Ron White more interested in swilling than shilling
Comedian Ron White, exhaling cigar smoke, says it's understandable why a lot of corporations don't offer him endorsement deals.
Executives don't go looking for spokesmen by saying: "We were hoping for an overweight alcoholic that smokes and cusses. Do we have one of those? Let's call Ron and see if he's free," White jokes.
That's funny. But in reality, he's been offered "all kinds of endorsement deals from fruitcakes to wing nuts," he says.
White, 54, turns them down. He doesn't want to sell out.
"I'm not willing to drag my fans down a road I don't believe in. That's just my one little principle. I've only got one, and that's it," he says in his manly Texas drawl.
The closest he gets to endorsing anything is that cigar in his mouth. Swiss cigar maker Davidoff mails him boxes of Zino Davidoff Platinum Z-class stogies.
The boxes come with his face on them. The cigar band bears his signature. White helped pick the blend.
But Davidoff doesn't sell the Ron White Edition of Zino Davidoff to the public. His only task is to smoke the hell out of them.
"I do that with great pride," he says.
And if you're wondering what that Scotch is in his glass, it's Famous Grouse's Black Grouse, a smoky blend with hints of cocoa and spice.

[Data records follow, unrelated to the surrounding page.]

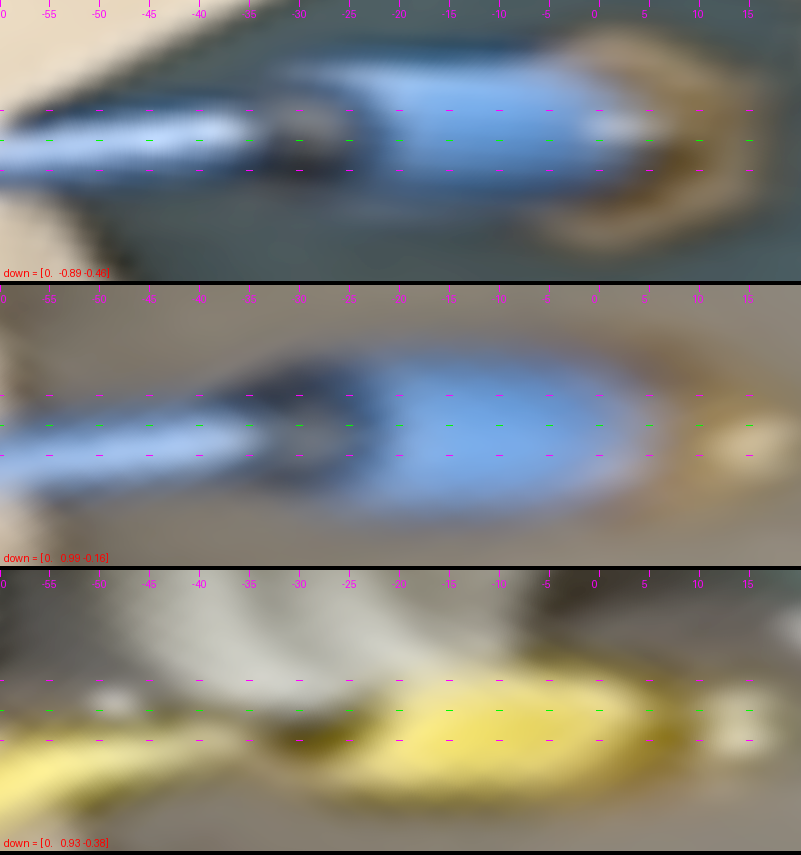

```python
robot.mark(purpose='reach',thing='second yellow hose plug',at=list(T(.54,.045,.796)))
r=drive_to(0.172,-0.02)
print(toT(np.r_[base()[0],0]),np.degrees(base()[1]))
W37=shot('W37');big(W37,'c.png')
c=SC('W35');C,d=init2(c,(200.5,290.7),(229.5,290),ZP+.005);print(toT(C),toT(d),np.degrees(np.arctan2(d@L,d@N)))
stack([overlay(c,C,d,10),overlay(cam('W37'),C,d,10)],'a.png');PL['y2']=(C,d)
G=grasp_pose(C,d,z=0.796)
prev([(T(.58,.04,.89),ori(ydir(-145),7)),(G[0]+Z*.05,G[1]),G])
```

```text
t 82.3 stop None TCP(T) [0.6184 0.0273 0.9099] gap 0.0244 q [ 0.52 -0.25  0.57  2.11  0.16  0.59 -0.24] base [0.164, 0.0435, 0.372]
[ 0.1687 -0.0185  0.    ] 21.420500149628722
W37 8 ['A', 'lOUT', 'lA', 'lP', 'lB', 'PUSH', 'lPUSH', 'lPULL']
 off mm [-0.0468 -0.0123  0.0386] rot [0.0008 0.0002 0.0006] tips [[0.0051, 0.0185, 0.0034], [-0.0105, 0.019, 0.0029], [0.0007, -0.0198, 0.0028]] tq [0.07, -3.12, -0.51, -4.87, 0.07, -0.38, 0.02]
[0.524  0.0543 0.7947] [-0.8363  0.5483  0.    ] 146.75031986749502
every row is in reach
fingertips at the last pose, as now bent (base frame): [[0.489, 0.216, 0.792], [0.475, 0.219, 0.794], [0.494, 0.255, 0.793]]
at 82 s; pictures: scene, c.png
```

He and his son Marshall (the son he calls "Tater Tot" onstage) got "addicted" to Black Grouse when they went to Scotland's Turnberry golf resort.

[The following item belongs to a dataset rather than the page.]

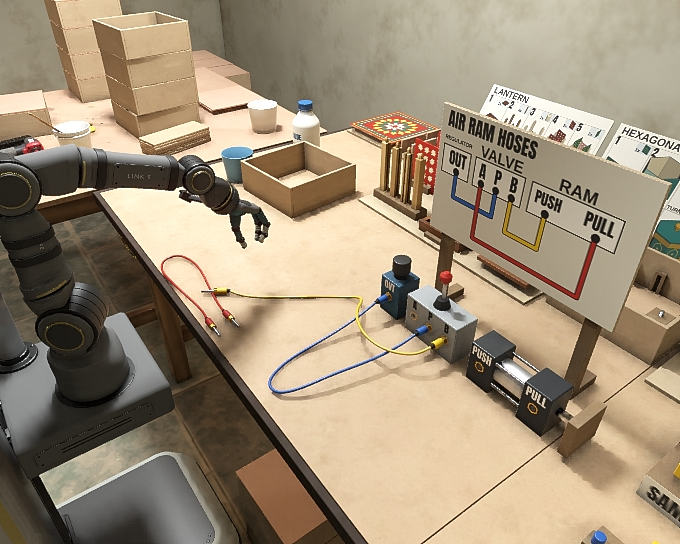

It's a hard Scotch to find, but "worth the search," he says without getting a penny to say so.
White still loves golf. He's a 14 handicap. He shot an 84 the last time he played the challenging Shadow Creek course in Vegas. He always starts sober at the first tee.
"That's the goal to begin with. But if I play poorly, I have a tendency to shift over to the weed-and-alcohol plan. I play just about the same on that."
If you go see White on Friday and Saturday at The Mirage -- where tickets have sold out for 40 straight shows -- you'll hear him do "pretty extreme" jokes about Tiger Woods.
In a bit of serendipity, he ran into Woods on a golf course one day and finally got Woods' reaction to his routine.
"He had seen it and said it was hilarious. So I'm like: Good, he's not gonna hit me," White says. "He was extremely nice and engaging."
In another routine onstage, White tells a funny story about losing a tooth at Bare topless pool. I won't spoil the joke but it's a true story.
As usual when they come to Vegas in the warm months, he and his wife, Margo Rey, went to Shadow Creek and then to Bare.
"Margo, my wife, likes to go to the nekkid pool," he says.
They "slammed a couple of bottles of champagne," he says. "It was for some reason to party big time, out of control."
Then he slipped on something.
"I broke a tooth off at the gum line four hours before the show. It looked a little unprofessional," he says.
This Friday and Saturday, White and Rey will again both be performing at The Mirage.
She's a 4½-octave, opera-trained singer-songwriter who sings jazz pop and can do vocals in six languages.
"I'll do my show at 10. Then she'll do her show at 12" at B.B. King's Blues Club, he says.
"When I hear her sing at full voice, it makes me cry," White admits in a Scotchy cigar voice.
"After people see her show, I get to spend the next hour hearing people saying, 'Well, we really liked you, but now we think you're a pimple on a fat man's ass.' "
A poster for Rey's B.B. King performances features a quote from White, saying, "Margo creates the sexiest music on the planet."
So you could argue he does endorse one thing -- his wife. But since she takes him to naked pools, she has earned it as clearly one of the great wives of America.